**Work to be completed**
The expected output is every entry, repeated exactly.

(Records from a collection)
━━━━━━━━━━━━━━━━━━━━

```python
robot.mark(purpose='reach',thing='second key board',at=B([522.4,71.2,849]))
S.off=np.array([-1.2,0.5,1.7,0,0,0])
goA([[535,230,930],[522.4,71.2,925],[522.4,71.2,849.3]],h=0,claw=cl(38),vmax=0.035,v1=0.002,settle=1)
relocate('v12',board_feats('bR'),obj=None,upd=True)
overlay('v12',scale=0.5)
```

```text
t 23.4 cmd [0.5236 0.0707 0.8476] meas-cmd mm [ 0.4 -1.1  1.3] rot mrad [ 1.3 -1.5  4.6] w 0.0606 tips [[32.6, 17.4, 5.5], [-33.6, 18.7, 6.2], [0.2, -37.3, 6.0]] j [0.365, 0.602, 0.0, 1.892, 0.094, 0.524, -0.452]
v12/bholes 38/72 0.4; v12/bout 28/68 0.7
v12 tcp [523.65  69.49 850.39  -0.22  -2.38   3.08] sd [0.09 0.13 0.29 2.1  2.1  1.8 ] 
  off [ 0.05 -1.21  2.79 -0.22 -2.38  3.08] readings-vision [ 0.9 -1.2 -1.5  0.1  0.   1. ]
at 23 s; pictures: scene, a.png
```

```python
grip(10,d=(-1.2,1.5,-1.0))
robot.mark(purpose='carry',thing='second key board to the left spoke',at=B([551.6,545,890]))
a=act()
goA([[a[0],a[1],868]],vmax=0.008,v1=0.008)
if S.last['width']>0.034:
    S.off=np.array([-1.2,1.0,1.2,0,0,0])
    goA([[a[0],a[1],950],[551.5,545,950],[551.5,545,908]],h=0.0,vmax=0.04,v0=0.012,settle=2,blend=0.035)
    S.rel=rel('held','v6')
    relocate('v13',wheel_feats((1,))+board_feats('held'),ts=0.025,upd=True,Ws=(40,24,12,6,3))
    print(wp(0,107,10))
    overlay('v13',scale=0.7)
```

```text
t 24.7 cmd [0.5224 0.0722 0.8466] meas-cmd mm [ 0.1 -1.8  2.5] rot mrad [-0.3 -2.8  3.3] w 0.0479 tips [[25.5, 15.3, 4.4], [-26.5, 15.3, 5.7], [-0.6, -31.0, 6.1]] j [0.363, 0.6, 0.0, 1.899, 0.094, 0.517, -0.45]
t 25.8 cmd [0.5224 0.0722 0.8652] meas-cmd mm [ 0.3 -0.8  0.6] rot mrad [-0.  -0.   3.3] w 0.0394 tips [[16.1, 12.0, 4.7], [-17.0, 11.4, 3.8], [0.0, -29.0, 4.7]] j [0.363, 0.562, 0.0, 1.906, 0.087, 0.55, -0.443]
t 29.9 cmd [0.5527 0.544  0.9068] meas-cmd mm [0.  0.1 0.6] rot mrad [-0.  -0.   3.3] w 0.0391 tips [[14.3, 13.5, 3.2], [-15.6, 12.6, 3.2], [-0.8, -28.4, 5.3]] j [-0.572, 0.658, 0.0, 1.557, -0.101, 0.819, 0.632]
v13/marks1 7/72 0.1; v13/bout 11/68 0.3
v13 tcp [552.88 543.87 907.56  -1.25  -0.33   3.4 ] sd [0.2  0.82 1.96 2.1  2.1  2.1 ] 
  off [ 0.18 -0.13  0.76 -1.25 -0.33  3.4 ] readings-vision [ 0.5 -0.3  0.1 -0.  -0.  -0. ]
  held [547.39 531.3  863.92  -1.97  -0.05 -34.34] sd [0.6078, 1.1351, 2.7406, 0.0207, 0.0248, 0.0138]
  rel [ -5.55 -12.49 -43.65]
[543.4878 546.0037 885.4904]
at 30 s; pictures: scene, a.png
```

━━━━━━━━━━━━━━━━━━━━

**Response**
```python
robot.mark(purpose='reach',thing='second key board',at=B([522.4,71.2,849]))
S.off=np.array([-1.2,0.5,1.7,0,0,0])
goA([[535,230,930],[522.4,71.2,925],[522.4,71.2,849.3]],h=0,claw=cl(38),vmax=0.035,v1=0.002,settle=1)
relocate('v12',board_feats('bR'),obj=None,upd=True)
overlay('v12',scale=0.5)
```

```text
t 23.4 cmd [0.5236 0.0707 0.8476] meas-cmd mm [ 0.4 -1.1  1.3] rot mrad [ 1.3 -1.5  4.6] w 0.0606 tips [[32.6, 17.4, 5.5], [-33.6, 18.7, 6.2], [0.2, -37.3, 6.0]] j [0.365, 0.602, 0.0, 1.892, 0.094, 0.524, -0.452]
v12/bholes 38/72 0.4; v12/bout 28/68 0.7
v12 tcp [523.65  69.49 850.39  -0.22  -2.38   3.08] sd [0.09 0.13 0.29 2.1  2.1  1.8 ] 
  off [ 0.05 -1.21  2.79 -0.22 -2.38  3.08] readings-vision [ 0.9 -1.2 -1.5  0.1  0.   1. ]
at 23 s; pictures: scene, a.png
```

```python
grip(10,d=(-1.2,1.5,-1.0))
robot.mark(purpose='carry',thing='second key board to the left spoke',at=B([551.6,545,890]))
a=act()
goA([[a[0],a[1],868]],vmax=0.008,v1=0.008)
if S.last['width']>0.034:
    S.off=np.array([-1.2,1.0,1.2,0,0,0])
    goA([[a[0],a[1],950],[551.5,545,950],[551.5,545,908]],h=0.0,vmax=0.04,v0=0.012,settle=2,blend=0.035)
    S.rel=rel('held','v6')
    relocate('v13',wheel_feats((1,))+board_feats('held'),ts=0.025,upd=True,Ws=(40,24,12,6,3))
    print(wp(0,107,10))
    overlay('v13',scale=0.7)
```

```text
t 24.7 cmd [0.5224 0.0722 0.8466] meas-cmd mm [ 0.1 -1.8  2.5] rot mrad [-0.3 -2.8  3.3] w 0.0479 tips [[25.5, 15.3, 4.4], [-26.5, 15.3, 5.7], [-0.6, -31.0, 6.1]] j [0.363, 0.6, 0.0, 1.899, 0.094, 0.517, -0.45]
t 25.8 cmd [0.5224 0.0722 0.8652] meas-cmd mm [ 0.3 -0.8  0.6] rot mrad [-0.  -0.   3.3] w 0.0394 tips [[16.1, 12.0, 4.7], [-17.0, 11.4, 3.8], [0.0, -29.0, 4.7]] j [0.363, 0.562, 0.0, 1.906, 0.087, 0.55, -0.443]
t 29.9 cmd [0.5527 0.544  0.9068] meas-cmd mm [0.  0.1 0.6] rot mrad [-0.  -0.   3.3] w 0.0391 tips [[14.3, 13.5, 3.2], [-15.6, 12.6, 3.2], [-0.8, -28.4, 5.3]] j [-0.572, 0.658, 0.0, 1.557, -0.101, 0.819, 0.632]
v13/marks1 7/72 0.1; v13/bout 11/68 0.3
v13 tcp [552.88 543.87 907.56  -1.25  -0.33   3.4 ] sd [0.2  0.82 1.96 2.1  2.1  2.1 ] 
  off [ 0.18 -0.13  0.76 -1.25 -0.33  3.4 ] readings-vision [ 0.5 -0.3  0.1 -0.  -0.  -0. ]
  held [547.39 531.3  863.92  -1.97  -0.05 -34.34] sd [0.6078, 1.1351, 2.7406, 0.0207, 0.0248, 0.0138]
  rel [ -5.55 -12.49 -43.65]
[543.4878 546.0037 885.4904]
at 30 s; pictures: scene, a.png
```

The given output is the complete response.